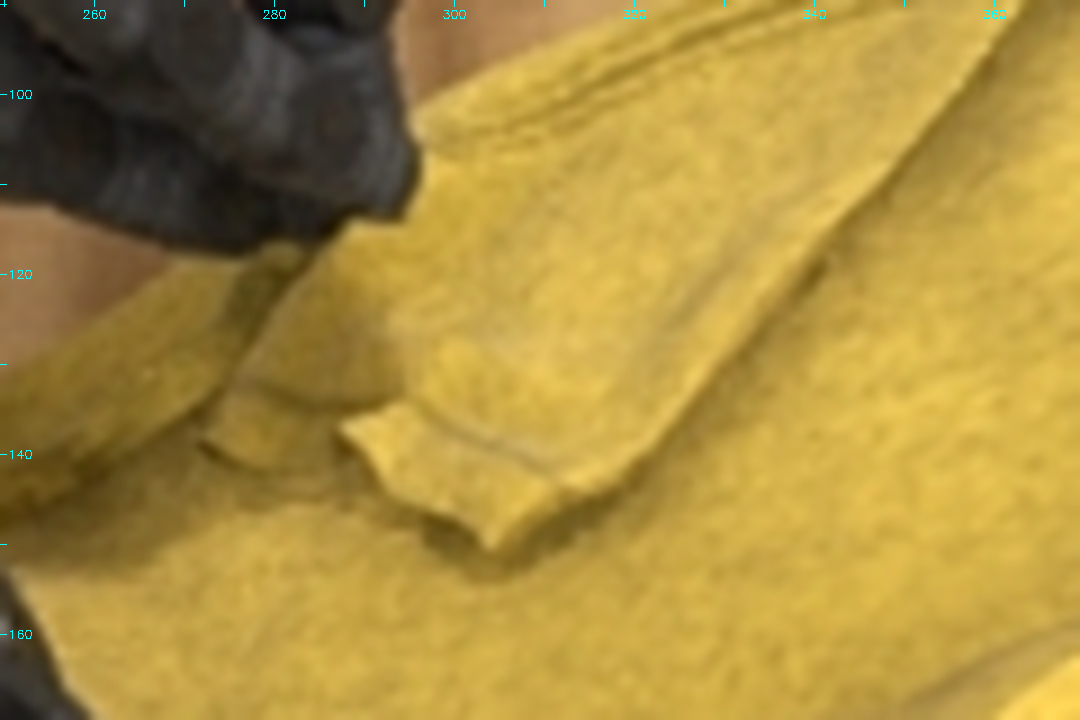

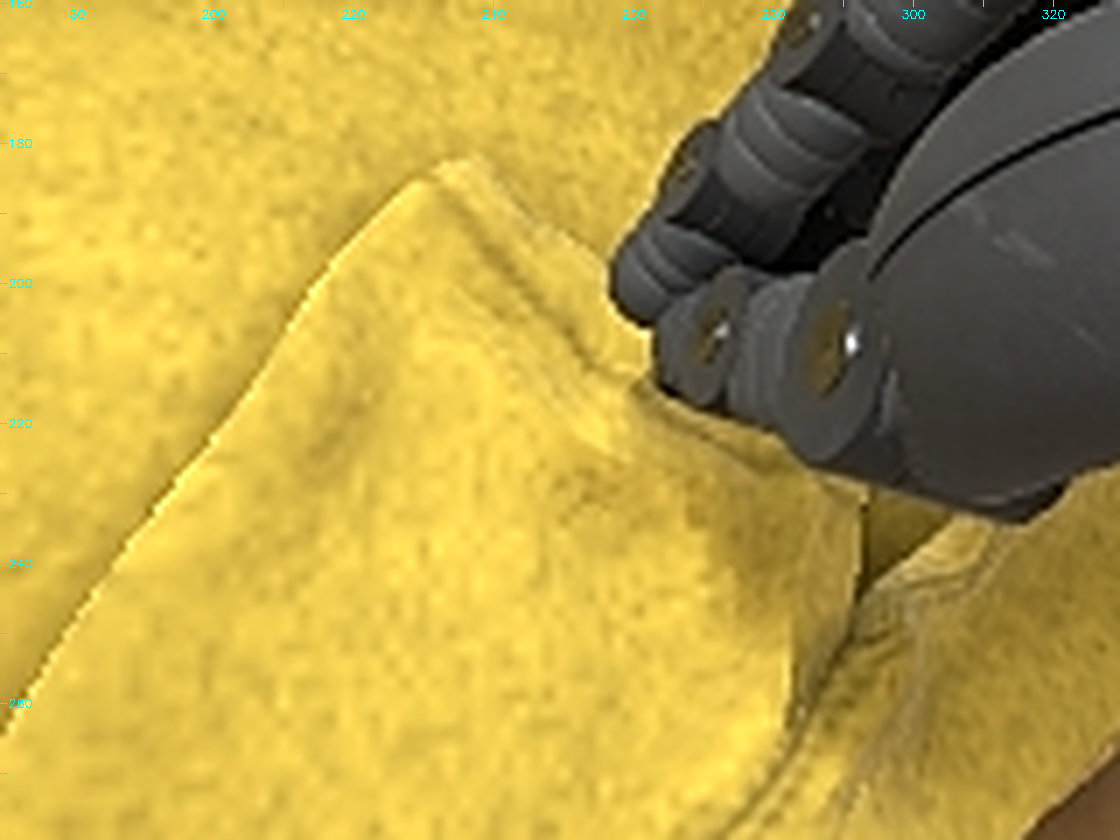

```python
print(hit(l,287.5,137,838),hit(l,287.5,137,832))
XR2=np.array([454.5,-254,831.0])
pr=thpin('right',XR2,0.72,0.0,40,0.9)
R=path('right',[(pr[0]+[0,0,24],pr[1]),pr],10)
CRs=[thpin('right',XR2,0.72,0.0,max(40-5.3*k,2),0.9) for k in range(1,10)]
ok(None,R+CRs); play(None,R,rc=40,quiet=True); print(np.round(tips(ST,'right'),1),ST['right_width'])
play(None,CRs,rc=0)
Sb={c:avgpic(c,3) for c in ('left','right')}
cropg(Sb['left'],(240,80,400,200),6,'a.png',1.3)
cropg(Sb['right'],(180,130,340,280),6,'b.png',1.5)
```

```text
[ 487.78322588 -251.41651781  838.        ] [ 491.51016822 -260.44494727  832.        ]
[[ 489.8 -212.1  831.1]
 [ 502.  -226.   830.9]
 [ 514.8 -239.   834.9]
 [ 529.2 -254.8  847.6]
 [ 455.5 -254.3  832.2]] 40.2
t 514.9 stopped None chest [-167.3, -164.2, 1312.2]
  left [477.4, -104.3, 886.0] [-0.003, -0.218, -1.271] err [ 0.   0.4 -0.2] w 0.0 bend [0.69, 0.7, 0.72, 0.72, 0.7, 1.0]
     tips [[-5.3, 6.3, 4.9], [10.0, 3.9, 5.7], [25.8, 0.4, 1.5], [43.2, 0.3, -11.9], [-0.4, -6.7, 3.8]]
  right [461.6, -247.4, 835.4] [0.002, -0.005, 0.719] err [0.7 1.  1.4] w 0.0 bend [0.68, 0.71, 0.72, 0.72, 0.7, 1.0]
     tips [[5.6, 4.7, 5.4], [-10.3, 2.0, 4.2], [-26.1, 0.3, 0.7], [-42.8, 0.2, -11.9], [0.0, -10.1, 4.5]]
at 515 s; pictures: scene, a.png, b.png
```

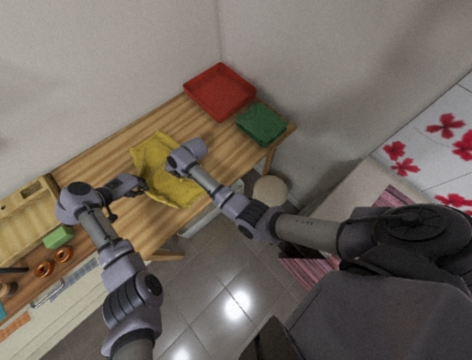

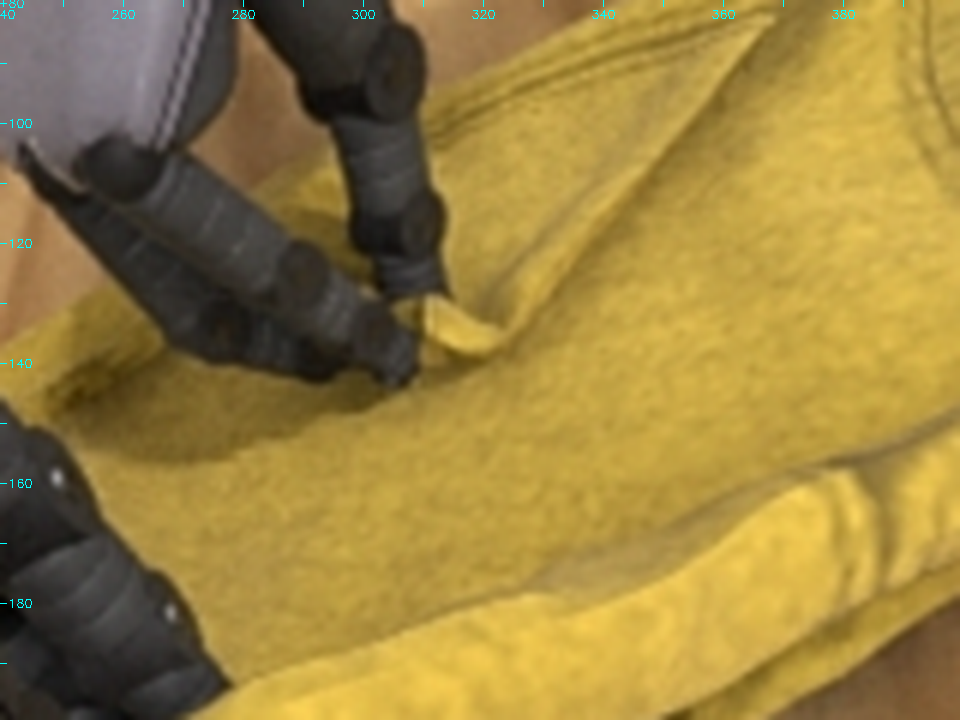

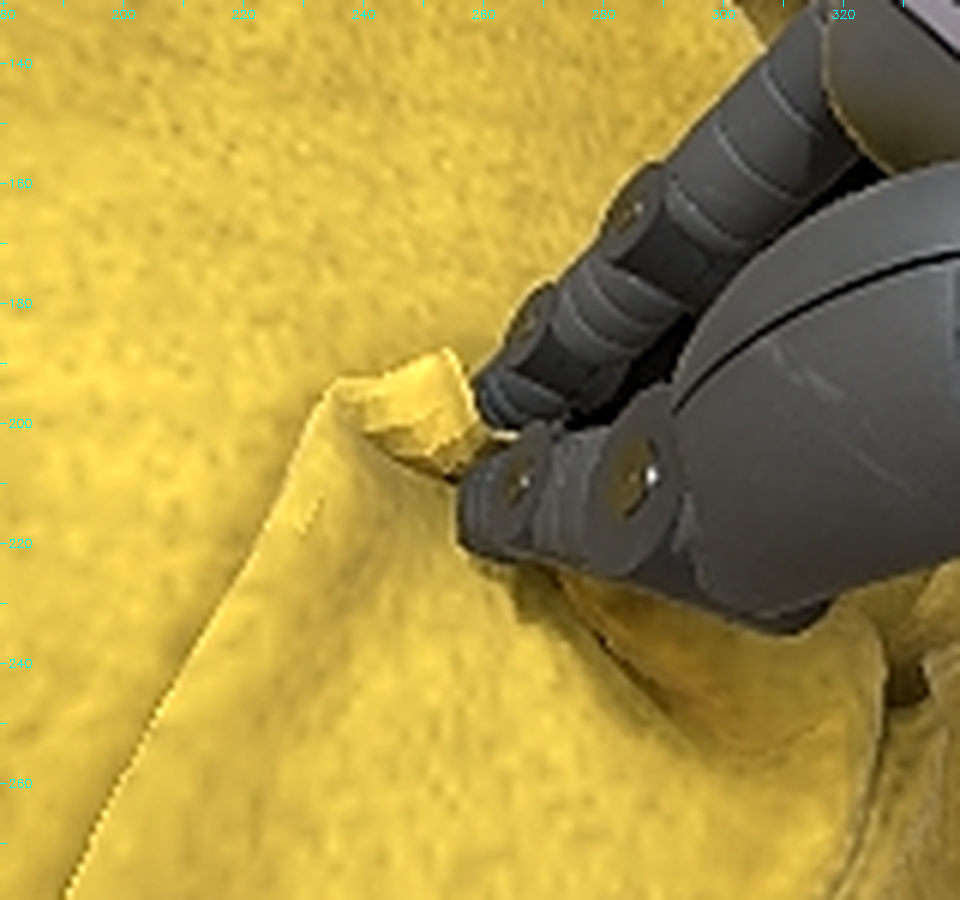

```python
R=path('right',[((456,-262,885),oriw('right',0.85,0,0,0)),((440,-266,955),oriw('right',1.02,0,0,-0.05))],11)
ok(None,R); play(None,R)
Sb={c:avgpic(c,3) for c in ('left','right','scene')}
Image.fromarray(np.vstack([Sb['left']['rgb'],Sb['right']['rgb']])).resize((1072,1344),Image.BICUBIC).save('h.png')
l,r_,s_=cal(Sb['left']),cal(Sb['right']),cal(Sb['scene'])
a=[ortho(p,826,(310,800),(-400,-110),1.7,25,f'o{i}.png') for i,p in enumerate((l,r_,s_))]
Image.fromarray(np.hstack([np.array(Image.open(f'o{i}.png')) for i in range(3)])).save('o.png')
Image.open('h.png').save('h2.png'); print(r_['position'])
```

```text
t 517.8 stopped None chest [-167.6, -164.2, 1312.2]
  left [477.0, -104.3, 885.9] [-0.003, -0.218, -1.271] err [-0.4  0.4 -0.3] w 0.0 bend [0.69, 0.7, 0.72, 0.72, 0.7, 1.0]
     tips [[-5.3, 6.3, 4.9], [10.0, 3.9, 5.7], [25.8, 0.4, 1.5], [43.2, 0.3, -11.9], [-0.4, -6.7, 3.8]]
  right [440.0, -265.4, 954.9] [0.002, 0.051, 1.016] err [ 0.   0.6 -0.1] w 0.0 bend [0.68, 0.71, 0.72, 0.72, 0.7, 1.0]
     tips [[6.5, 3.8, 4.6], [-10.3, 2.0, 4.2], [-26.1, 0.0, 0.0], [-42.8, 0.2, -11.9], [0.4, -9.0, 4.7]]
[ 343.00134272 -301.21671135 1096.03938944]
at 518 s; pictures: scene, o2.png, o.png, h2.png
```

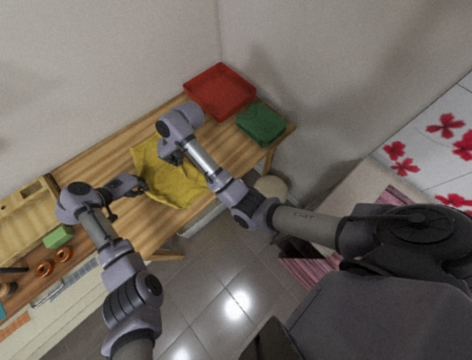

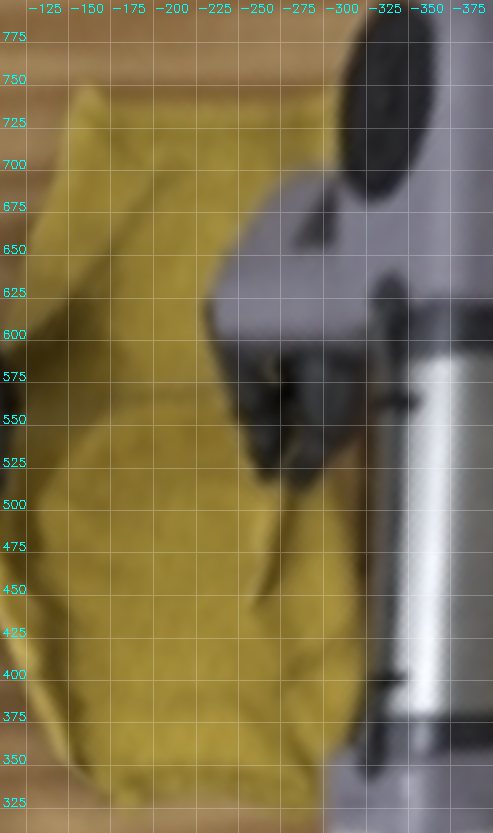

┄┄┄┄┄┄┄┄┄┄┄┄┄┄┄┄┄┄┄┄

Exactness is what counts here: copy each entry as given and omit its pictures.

```python
print(hit(l,287.5,137,838),hit(l,287.5,137,832))
XR2=np.array([454.5,-254,831.0])
pr=thpin('right',XR2,0.72,0.0,40,0.9)
R=path('right',[(pr[0]+[0,0,24],pr[1]),pr],10)
CRs=[thpin('right',XR2,0.72,0.0,max(40-5.3*k,2),0.9) for k in range(1,10)]
ok(None,R+CRs); play(None,R,rc=40,quiet=True); print(np.round(tips(ST,'right'),1),ST['right_width'])
play(None,CRs,rc=0)
Sb={c:avgpic(c,3) for c in ('left','right')}
cropg(Sb['left'],(240,80,400,200),6,'a.png',1.3)
cropg(Sb['right'],(180,130,340,280),6,'b.png',1.5)
```

```text
[ 487.78322588 -251.41651781  838.        ] [ 491.51016822 -260.44494727  832.        ]
[[ 489.8 -212.1  831.1]
 [ 502.  -226.   830.9]
 [ 514.8 -239.   834.9]
 [ 529.2 -254.8  847.6]
 [ 455.5 -254.3  832.2]] 40.2
t 514.9 stopped None chest [-167.3, -164.2, 1312.2]
  left [477.4, -104.3, 886.0] [-0.003, -0.218, -1.271] err [ 0.   0.4 -0.2] w 0.0 bend [0.69, 0.7, 0.72, 0.72, 0.7, 1.0]
     tips [[-5.3, 6.3, 4.9], [10.0, 3.9, 5.7], [25.8, 0.4, 1.5], [43.2, 0.3, -11.9], [-0.4, -6.7, 3.8]]
  right [461.6, -247.4, 835.4] [0.002, -0.005, 0.719] err [0.7 1.  1.4] w 0.0 bend [0.68, 0.71, 0.72, 0.72, 0.7, 1.0]
     tips [[5.6, 4.7, 5.4], [-10.3, 2.0, 4.2], [-26.1, 0.3, 0.7], [-42.8, 0.2, -11.9], [0.0, -10.1, 4.5]]
at 515 s; pictures: scene, a.png, b.png
```




```python
R=path('right',[((456,-262,885),oriw('right',0.85,0,0,0)),((440,-266,955),oriw('right',1.02,0,0,-0.05))],11)
ok(None,R); play(None,R)
Sb={c:avgpic(c,3) for c in ('left','right','scene')}
Image.fromarray(np.vstack([Sb['left']['rgb'],Sb['right']['rgb']])).resize((1072,1344),Image.BICUBIC).save('h.png')
l,r_,s_=cal(Sb['left']),cal(Sb['right']),cal(Sb['scene'])
a=[ortho(p,826,(310,800),(-400,-110),1.7,25,f'o{i}.png') for i,p in enumerate((l,r_,s_))]
Image.fromarray(np.hstack([np.array(Image.open(f'o{i}.png')) for i in range(3)])).save('o.png')
Image.open('h.png').save('h2.png'); print(r_['position'])
```

```text
t 517.8 stopped None chest [-167.6, -164.2, 1312.2]
  left [477.0, -104.3, 885.9] [-0.003, -0.218, -1.271] err [-0.4  0.4 -0.3] w 0.0 bend [0.69, 0.7, 0.72, 0.72, 0.7, 1.0]
     tips [[-5.3, 6.3, 4.9], [10.0, 3.9, 5.7], [25.8, 0.4, 1.5], [43.2, 0.3, -11.9], [-0.4, -6.7, 3.8]]
  right [440.0, -265.4, 954.9] [0.002, 0.051, 1.016] err [ 0.   0.6 -0.1] w 0.0 bend [0.68, 0.71, 0.72, 0.72, 0.7, 1.0]
     tips [[6.5, 3.8, 4.6], [-10.3, 2.0, 4.2], [-26.1, 0.0, 0.0], [-42.8, 0.2, -11.9], [0.4, -9.0, 4.7]]
[ 343.00134272 -301.21671135 1096.03938944]
at 518 s; pictures: scene, o2.png, o.png, h2.png
```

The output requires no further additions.